Ничего не сказав, даже не поздоровавшись, Григорий пошел по отделам. Почти все сотрудники занимались не работой, а своими личными делами. Кто-то читал роман, кто-то играл в крестики-нолики, кто-то мастерил сигнальное устройство против угона автомобилей — за них хорошо платили.
Возвратясь в кабинет Олияра, он грохнул кулаком по столу.
— Чем же ты здесь занимаешься?! Ведь ты угробишь лабораторию!
— Это... Это... Я позирую... Скульптор создает грудной портрет... князя Льва, именем которого назван наш город, — залепетал Олияр.
— А что? — воскликнул скульптор, невзрачный, суетливый мужик с огромными руками. — Сколько достоинства, воли, твердости...
Григорий в сердцах сплюнул, вышел из кабинета.
23
После врачебного обхода, назначений, распоряжений Майя, как и всегда, уединилась в оранжерее. Обжегшись в экспериментах над кустарниками, она не оставляла исследований. Свою неудачу приняла спокойно: с кем не случается... Постижение мира — не забава. Тот, кто пожал неудачу, достоин успеха. Не удалось с кустарниками, найдется кое-что получше. Материал для экспериментов был под рукой — цветы. Не какие-нибудь! Неусыпными стараниями садовника белые цветы эйхариса и зимой раскрыли ладошки лепестков.

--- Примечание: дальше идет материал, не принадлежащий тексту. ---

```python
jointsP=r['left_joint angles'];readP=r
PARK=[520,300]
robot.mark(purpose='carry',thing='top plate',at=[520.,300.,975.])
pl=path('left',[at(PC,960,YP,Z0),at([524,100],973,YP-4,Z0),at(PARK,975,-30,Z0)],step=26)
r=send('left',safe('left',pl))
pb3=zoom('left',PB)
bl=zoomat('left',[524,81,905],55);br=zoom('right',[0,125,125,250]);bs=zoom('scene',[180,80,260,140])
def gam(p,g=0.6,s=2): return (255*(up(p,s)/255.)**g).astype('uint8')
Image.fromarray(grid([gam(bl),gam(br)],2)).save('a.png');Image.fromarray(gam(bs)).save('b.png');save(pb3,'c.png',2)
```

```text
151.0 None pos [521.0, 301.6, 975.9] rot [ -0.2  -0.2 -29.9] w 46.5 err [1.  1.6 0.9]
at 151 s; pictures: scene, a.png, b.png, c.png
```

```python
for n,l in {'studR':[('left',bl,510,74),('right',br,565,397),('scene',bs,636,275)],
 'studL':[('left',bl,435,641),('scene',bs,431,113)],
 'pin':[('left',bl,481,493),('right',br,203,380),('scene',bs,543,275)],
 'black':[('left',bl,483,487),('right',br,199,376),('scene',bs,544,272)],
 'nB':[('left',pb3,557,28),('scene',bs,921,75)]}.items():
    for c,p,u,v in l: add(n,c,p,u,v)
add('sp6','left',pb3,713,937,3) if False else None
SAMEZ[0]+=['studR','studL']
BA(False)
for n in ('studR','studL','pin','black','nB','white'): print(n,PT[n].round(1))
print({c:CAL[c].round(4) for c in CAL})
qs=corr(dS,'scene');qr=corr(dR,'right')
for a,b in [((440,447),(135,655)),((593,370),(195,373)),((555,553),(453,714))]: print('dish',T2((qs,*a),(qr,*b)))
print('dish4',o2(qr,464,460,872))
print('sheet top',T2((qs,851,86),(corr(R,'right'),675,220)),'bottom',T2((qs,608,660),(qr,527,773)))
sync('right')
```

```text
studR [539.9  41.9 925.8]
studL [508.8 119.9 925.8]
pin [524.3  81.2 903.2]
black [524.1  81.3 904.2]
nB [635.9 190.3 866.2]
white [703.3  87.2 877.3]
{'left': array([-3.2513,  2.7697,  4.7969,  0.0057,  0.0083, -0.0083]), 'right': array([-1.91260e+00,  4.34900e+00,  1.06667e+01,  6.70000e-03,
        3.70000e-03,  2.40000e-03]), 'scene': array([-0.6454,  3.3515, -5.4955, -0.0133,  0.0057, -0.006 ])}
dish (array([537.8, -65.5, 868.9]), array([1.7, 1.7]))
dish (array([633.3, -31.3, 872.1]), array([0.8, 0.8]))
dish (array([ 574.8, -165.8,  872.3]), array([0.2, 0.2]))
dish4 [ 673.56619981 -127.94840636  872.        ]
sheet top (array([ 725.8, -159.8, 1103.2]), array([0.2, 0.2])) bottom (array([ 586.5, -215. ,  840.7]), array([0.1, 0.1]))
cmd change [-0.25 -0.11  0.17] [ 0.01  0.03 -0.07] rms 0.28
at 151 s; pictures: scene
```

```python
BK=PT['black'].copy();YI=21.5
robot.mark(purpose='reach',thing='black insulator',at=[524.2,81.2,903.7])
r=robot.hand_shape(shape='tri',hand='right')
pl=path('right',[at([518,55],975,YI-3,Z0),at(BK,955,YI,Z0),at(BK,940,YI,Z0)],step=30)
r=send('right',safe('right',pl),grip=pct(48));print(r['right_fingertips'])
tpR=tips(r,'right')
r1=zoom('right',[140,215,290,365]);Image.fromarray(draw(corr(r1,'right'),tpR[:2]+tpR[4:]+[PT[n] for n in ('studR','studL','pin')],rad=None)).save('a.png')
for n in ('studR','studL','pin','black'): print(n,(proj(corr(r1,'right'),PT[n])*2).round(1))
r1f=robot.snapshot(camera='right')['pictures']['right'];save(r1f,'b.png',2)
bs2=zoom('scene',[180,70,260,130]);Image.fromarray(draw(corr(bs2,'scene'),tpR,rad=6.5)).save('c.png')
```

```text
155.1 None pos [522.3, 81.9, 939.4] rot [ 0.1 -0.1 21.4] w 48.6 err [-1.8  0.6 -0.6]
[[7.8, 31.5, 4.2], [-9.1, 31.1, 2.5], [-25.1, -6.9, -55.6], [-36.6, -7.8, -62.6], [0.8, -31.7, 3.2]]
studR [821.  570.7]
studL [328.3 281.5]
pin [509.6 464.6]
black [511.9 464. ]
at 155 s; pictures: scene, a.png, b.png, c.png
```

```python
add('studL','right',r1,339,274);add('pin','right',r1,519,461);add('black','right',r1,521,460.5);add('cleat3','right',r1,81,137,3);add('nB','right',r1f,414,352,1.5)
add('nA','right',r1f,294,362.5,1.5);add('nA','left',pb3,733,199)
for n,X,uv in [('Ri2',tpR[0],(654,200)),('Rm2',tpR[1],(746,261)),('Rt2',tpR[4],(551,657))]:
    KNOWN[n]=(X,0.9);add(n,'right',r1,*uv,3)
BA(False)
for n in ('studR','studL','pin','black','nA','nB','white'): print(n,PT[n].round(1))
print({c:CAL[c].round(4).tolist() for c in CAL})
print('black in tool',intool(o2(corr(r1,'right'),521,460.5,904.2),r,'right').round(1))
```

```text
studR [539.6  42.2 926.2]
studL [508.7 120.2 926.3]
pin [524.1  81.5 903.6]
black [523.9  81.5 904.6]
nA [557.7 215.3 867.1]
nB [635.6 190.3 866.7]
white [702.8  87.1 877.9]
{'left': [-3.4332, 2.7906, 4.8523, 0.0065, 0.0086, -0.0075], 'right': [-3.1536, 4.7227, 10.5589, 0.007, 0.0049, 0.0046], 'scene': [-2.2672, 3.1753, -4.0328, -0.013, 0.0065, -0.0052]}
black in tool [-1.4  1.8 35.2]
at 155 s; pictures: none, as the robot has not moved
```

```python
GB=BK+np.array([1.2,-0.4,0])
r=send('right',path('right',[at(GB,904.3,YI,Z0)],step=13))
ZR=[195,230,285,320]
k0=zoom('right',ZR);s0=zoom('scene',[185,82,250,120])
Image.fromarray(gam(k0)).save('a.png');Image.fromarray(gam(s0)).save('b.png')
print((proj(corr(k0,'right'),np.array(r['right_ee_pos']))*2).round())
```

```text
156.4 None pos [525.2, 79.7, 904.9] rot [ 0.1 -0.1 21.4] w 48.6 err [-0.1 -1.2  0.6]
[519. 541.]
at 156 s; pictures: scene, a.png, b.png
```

Сам садовник, наверное, не знал, откуда и когда появились эти цветы в здешних краях. Не исключено, что случилось это в незапамятные времена, задолго до того, как проницательный и наблюдательный Фурье попал в египетские пески.
Брели караванной тропой верблюды с ценным грузом-подарком. Эфиопский император отправил далекому северному царю-единоверцу сыновей вождей племен, чтобы они под мерцанием Полярной звезды исполнили службу верных и преданных стражей царской особы. Кто-то из юношей, сорвав тугой шарик эйхариса, спрятал его вместе с семенами. И зацвели африканские цветы на чужой земле, превозмогая тоску по теплому и привычному родному приволью. Правда, дамы и господа, любуясь и восхищаясь красотой этих цветов, называли их по-своему: лилии. Белые лилии.